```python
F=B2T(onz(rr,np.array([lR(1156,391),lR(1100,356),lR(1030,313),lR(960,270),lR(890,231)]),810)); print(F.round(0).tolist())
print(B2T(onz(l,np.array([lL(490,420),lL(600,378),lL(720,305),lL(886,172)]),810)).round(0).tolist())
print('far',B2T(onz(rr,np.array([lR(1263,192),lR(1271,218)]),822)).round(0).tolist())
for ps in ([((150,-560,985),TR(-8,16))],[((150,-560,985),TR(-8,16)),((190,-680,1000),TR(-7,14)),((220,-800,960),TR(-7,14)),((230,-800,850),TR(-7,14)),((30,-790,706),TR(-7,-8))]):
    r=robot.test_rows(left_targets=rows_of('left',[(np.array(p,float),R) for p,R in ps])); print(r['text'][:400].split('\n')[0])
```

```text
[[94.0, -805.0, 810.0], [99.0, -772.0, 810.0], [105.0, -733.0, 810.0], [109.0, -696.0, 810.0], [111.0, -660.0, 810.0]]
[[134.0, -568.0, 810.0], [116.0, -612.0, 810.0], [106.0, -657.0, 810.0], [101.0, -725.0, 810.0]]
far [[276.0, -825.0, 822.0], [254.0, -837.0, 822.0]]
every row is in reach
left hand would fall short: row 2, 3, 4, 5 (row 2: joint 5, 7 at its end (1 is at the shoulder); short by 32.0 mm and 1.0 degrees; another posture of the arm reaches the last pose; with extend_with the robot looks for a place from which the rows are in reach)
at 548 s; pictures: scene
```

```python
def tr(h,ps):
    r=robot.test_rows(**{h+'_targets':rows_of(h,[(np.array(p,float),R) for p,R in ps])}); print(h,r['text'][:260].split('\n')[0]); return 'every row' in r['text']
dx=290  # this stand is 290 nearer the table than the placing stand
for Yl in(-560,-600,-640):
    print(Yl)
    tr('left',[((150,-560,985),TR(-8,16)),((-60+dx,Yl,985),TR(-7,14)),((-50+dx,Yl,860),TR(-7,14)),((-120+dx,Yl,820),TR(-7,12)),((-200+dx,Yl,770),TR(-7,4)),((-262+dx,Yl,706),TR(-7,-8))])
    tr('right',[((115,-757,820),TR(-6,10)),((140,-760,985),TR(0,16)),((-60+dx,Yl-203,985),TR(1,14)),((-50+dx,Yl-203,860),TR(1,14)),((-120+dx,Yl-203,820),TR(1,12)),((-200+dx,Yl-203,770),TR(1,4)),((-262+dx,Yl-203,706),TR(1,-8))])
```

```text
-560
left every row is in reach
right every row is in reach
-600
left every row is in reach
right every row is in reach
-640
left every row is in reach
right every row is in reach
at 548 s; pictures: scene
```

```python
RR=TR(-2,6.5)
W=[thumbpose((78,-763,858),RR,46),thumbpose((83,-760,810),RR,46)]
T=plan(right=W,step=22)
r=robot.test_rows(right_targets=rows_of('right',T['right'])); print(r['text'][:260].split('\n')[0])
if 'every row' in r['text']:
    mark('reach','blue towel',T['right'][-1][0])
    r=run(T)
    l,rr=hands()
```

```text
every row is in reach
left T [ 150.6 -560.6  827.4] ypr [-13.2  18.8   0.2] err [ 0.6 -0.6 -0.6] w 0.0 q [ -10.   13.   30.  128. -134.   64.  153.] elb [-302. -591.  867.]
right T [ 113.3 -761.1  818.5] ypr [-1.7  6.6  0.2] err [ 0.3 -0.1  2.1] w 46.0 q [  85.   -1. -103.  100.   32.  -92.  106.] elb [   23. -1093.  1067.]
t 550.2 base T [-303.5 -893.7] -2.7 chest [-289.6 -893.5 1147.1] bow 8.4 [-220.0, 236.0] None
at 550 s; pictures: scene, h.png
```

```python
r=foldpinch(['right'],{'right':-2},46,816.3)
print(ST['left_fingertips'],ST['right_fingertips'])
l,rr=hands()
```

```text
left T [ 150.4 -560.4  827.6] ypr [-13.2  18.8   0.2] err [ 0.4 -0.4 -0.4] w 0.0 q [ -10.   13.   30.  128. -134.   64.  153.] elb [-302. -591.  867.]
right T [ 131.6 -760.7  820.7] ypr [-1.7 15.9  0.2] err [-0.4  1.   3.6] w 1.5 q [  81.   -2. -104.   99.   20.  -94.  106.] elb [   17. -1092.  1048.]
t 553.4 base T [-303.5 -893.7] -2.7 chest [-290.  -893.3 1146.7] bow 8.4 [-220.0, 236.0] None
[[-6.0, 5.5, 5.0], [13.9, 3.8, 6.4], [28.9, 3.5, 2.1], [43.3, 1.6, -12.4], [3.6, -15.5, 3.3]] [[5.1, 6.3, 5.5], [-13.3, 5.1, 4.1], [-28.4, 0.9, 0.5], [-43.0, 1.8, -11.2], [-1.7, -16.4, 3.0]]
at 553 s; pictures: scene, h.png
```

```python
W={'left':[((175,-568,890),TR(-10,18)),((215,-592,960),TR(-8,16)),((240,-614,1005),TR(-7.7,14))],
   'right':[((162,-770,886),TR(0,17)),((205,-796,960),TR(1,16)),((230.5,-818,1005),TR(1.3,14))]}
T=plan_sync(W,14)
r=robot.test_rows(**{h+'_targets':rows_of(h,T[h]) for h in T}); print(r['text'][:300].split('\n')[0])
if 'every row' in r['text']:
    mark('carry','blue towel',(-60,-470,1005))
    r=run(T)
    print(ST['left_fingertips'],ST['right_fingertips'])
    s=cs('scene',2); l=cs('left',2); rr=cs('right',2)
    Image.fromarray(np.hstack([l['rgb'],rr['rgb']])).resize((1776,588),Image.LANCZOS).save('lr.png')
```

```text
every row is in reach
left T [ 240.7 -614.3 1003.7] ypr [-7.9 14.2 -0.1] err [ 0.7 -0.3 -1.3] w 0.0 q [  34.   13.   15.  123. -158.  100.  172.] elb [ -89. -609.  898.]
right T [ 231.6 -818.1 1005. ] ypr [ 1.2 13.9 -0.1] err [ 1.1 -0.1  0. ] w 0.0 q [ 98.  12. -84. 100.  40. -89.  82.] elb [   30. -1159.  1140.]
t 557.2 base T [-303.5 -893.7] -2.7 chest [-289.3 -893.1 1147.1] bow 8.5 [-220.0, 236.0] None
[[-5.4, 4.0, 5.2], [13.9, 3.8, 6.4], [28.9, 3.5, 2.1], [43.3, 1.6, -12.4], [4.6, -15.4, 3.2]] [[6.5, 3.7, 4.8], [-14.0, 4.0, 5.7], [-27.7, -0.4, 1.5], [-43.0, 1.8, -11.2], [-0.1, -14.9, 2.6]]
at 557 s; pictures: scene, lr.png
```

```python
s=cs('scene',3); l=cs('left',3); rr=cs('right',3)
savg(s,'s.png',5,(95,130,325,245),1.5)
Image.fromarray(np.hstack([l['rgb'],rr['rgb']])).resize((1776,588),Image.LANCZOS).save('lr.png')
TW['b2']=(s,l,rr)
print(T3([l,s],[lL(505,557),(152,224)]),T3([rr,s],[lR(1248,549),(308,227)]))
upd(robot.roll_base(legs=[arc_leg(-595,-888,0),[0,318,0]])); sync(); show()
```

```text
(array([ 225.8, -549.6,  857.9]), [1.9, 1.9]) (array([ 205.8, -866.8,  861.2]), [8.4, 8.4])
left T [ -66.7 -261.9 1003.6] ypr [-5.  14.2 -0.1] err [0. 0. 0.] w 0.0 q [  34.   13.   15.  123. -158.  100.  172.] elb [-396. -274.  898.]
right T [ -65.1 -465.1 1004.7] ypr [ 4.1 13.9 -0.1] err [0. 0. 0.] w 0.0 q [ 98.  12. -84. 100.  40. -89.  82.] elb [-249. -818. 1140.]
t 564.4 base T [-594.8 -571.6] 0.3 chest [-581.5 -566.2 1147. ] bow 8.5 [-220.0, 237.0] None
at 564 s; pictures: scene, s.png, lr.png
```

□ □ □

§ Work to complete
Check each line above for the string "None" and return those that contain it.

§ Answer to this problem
t 550.2 base T [-303.5 -893.7] -2.7 chest [-289.6 -893.5 1147.1] bow 8.4 [-220.0, 236.0] None
t 553.4 base T [-303.5 -893.7] -2.7 chest [-290.  -893.3 1146.7] bow 8.4 [-220.0, 236.0] None
t 557.2 base T [-303.5 -893.7] -2.7 chest [-289.3 -893.1 1147.1] bow 8.5 [-220.0, 236.0] None
t 564.4 base T [-594.8 -571.6] 0.3 chest [-581.5 -566.2 1147. ] bow 8.5 [-220.0, 237.0] None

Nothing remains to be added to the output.